On Thu, Feb 09, 2012 at 09:43:05AM -1000, Karen Lofstrom wrote:
From my USER point of view, PG gives next to no usable information to
... people searching for books. Organized by author and title. That's all. I would want info re date and place of publication, publisher, and genre. Birth and death dates of author. If a serial publication, volume and number, and the run of the publication.
(I might want to look at all the books and periodicals published in London in 1882. No way to do it now, and it ought to be easy.)
This approach would be problematic, since the PG titles are considered as published when *we* release them. Published in Urbana, Illinois. Published by Project Gutenberg. It might be desirable to include something about original publication dates of the source material(s) we used, but I think that's not consistent with (say) Dublin Core metadata for our books. I believe you'll find that cataloging rules for reprints and derivatives are to catalog the reprint or derivative, not the original item. (We see this all the time with facsimile reprints, in fact.) In case you are thinking, "but what if we try to accurately represent the old printed book, in our new eBook," it's still not appropriate to claim that the old book's metata applies to our new eBook. Furthermore, we'll have scholars and other riffraff complaining that our book is not, in fact, the same.
I would want LOC and Dewey Decimal and other such numbers (dunno about schemes used in non-American libraries) stored with the book info so that I could find all versions of a book, e, paper, whatever.

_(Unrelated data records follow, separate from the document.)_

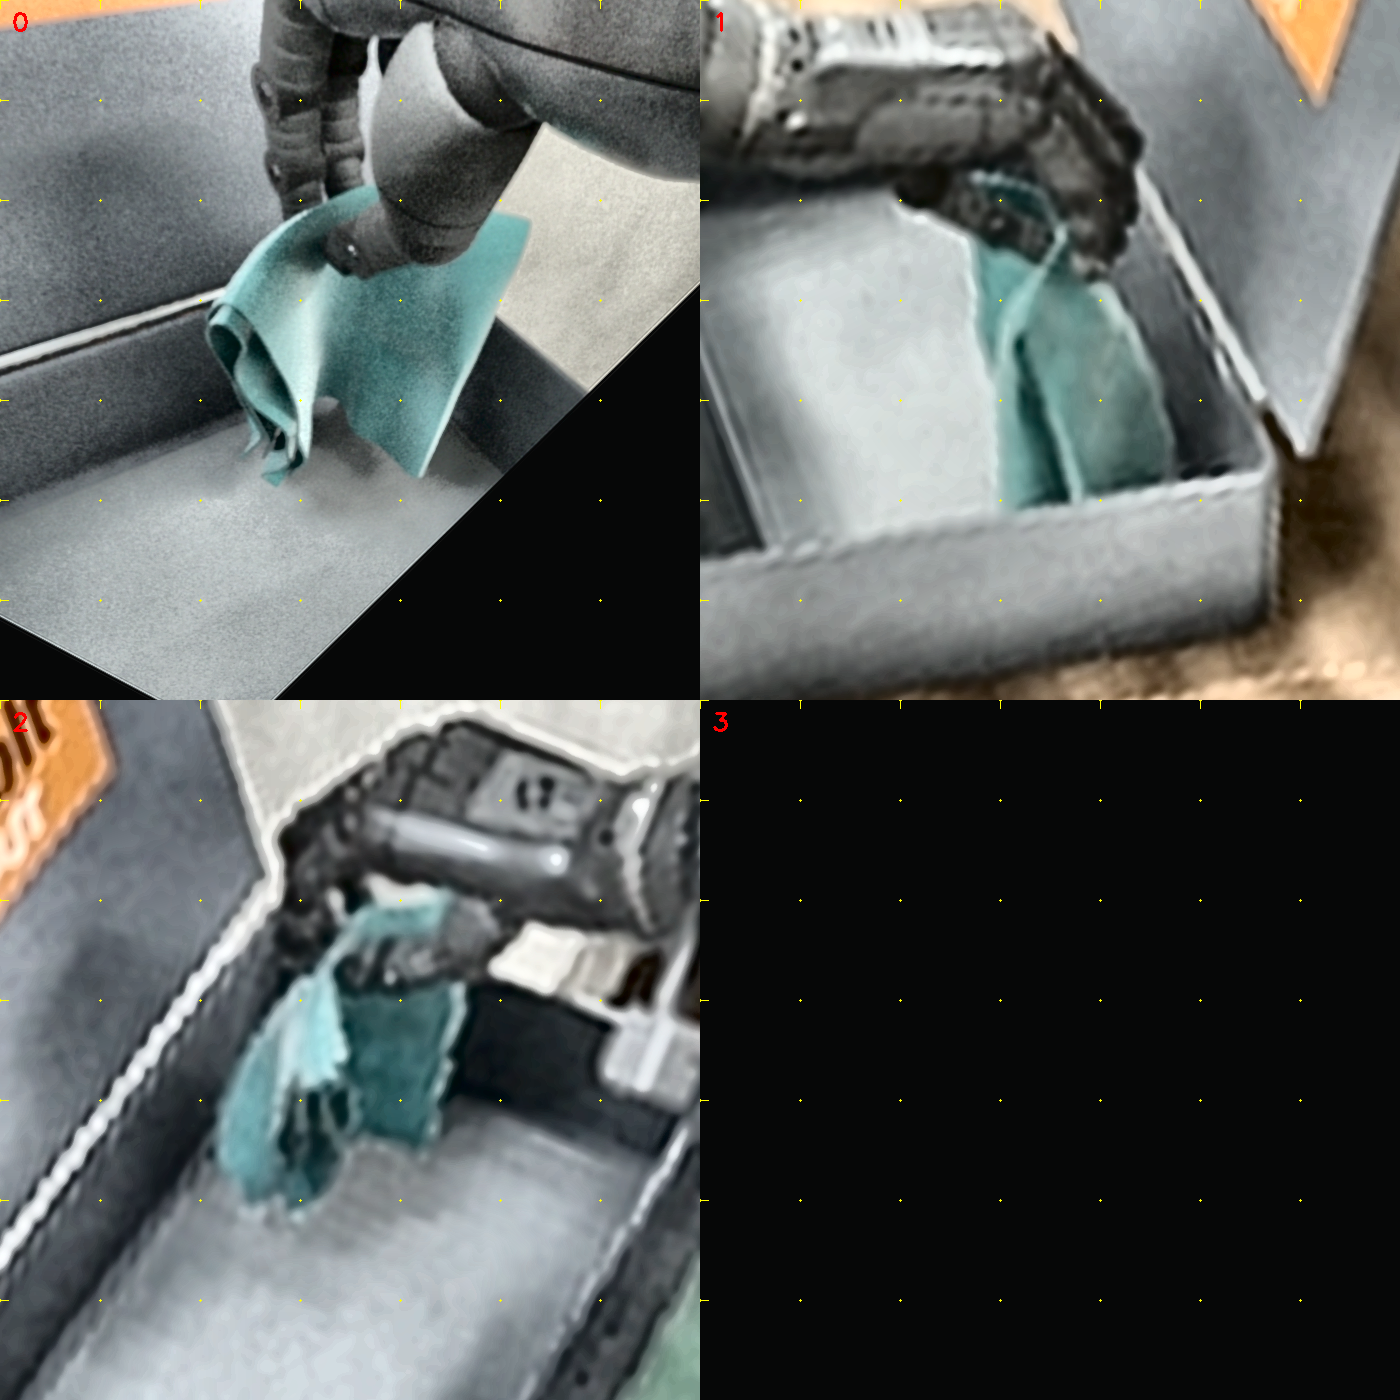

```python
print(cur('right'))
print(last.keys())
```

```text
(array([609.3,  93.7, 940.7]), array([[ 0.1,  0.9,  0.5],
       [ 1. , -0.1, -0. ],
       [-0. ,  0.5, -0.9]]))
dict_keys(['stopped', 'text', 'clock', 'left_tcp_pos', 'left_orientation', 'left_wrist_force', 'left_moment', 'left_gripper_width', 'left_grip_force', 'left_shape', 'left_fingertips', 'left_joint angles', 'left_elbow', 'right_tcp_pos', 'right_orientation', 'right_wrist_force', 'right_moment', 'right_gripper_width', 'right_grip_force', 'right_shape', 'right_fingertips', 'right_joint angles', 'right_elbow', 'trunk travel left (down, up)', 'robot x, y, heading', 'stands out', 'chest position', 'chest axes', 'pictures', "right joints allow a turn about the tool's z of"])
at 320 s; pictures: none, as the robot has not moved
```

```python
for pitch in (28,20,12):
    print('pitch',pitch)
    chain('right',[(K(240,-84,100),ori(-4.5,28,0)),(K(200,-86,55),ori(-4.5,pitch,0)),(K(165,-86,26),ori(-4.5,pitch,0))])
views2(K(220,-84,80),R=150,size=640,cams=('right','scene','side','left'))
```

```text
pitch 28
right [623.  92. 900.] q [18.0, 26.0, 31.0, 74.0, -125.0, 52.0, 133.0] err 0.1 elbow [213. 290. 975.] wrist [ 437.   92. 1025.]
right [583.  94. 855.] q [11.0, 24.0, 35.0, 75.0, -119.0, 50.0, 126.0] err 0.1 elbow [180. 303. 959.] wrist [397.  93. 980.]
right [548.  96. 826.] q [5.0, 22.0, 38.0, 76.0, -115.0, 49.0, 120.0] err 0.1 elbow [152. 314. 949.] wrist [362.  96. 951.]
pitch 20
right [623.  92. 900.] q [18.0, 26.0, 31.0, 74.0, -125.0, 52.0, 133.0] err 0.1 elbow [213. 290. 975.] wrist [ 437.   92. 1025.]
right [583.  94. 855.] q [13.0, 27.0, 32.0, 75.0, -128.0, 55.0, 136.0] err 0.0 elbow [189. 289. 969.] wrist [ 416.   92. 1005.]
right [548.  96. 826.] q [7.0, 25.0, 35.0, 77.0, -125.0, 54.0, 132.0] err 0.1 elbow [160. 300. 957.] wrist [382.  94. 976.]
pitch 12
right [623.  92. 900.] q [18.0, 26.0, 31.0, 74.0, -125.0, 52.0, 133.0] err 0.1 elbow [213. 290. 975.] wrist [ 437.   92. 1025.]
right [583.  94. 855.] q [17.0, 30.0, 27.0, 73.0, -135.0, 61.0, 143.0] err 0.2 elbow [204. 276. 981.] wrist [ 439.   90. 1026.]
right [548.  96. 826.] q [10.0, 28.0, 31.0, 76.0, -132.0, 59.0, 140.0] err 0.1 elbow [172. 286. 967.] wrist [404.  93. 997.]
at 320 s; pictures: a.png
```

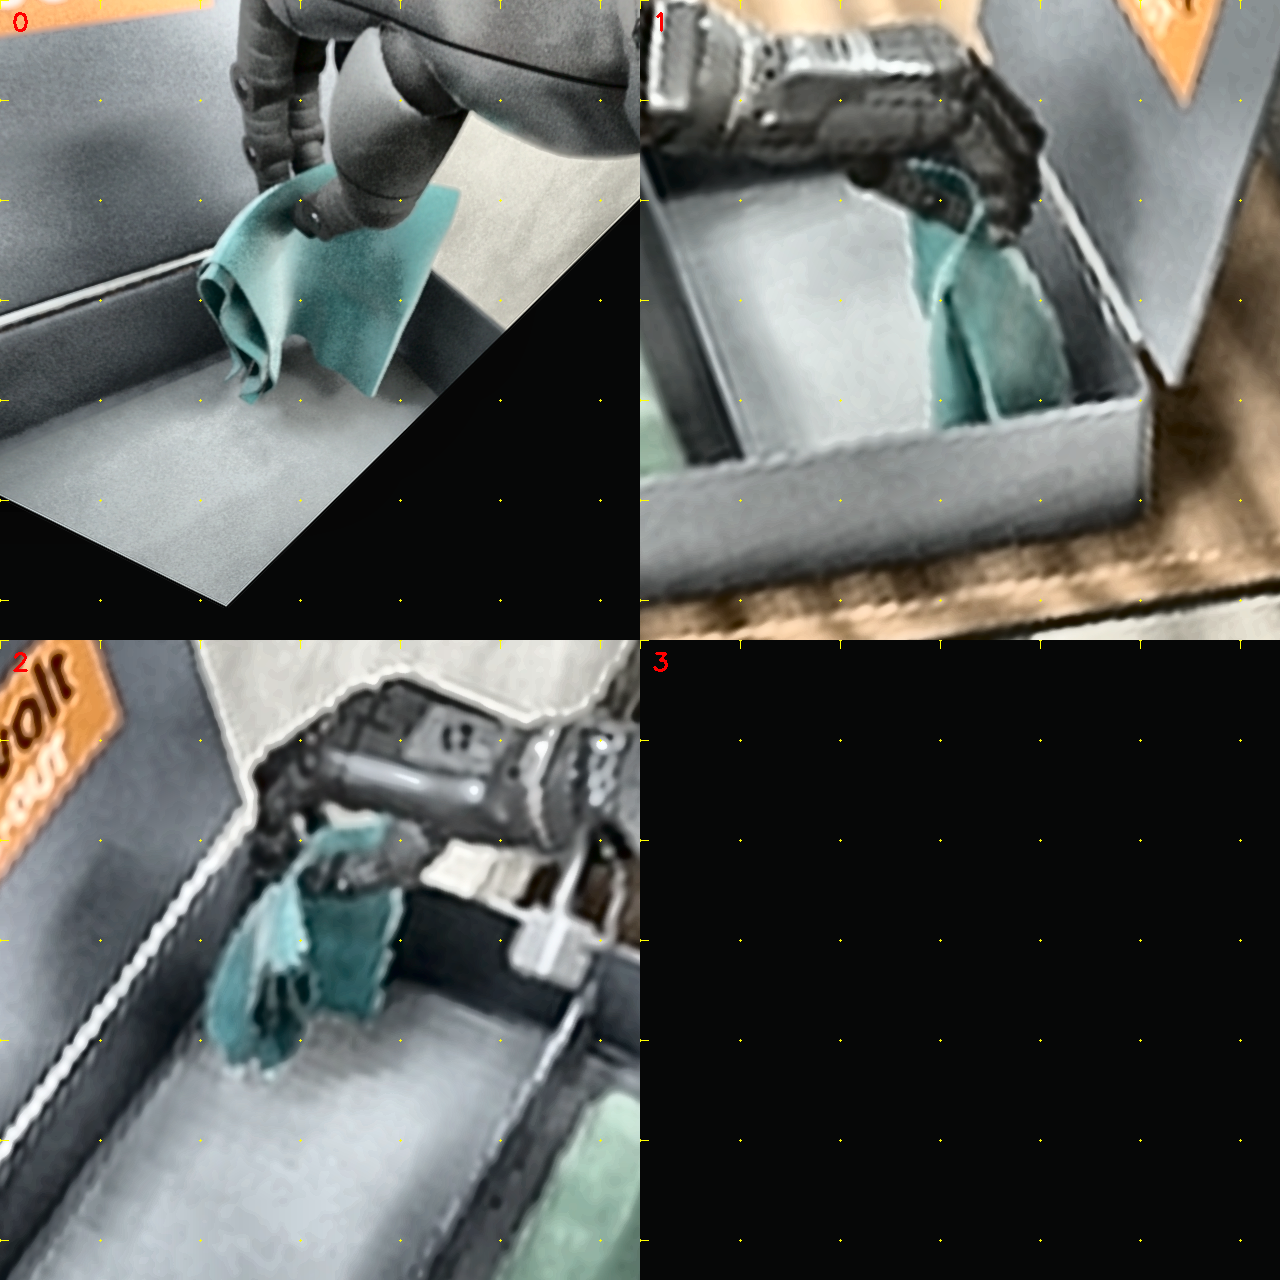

We do reasonably well with this, but would use more. We use LCSH. It's not in the book, but is in the RDF in the cache/generated subset (see my earlier notes on this) , and of course in our catalog (i.e., the XML/RDF or MARC in "offline catalogs").
I would want to know WHEN the book was first digitized and WHEN it had been corrected, if at all. (That's important for judging the reliability of the text.)
Well, that's in there. Original is in the book, and the metadata. Updates are in the book. Your suggestions are all good ones, and I'm only providing feedback on the few where you might have some misunderstandings. -- Greg
I would want a good library search engine. When you use a library database, you're stuck with antiquated interfaces that only recognize certain terms in a certain order. Nothing at all like Google, which can give you answers even if your queries are loose and impressionistic.
Finally, I'd want a recommendation system like the ones used by Amazon or Netflix.
Ideally, I'd also like to be able to download software to organize my books on my home computer. Right now I have several thousand books that are labeled only by title and author (Villette - Bronte) and "shelved" in a homegrown folder system. Frex, Villette would be in the folder Bronte C, which would be in the folder 19th century - England. I don't think this is the best system; it's not even a good one. But it's what I can do without having to code something myself. (I'm not a programmer; I got the only C I ever got in my life in second-semester Java programming.) If PG books had all the necessary metadata and I had a program that could read that data, the program could organize my books for me.
Oh, and I'd like to be able to download ALL of an author's books at once, instead of having to do it painfully and slowly one by one. I suppose I still think like an academic. If I'm interested in Joseph Altsheler, I want to see everything he published.
That's a user's POV, not a librarian's and not a programmer's. I don't think that anything in my list is undoable. It's all been done. It's just a matter of assembling the pieces.
Yes, it looks easy from the outside. I'm guilty of "why don't we" -- often encountered in meetings -- which translates to "I have a keen idea, why don't YOU do it." Still, I've put in eight years and thousands of pages at DP, so it's not all "you do the work".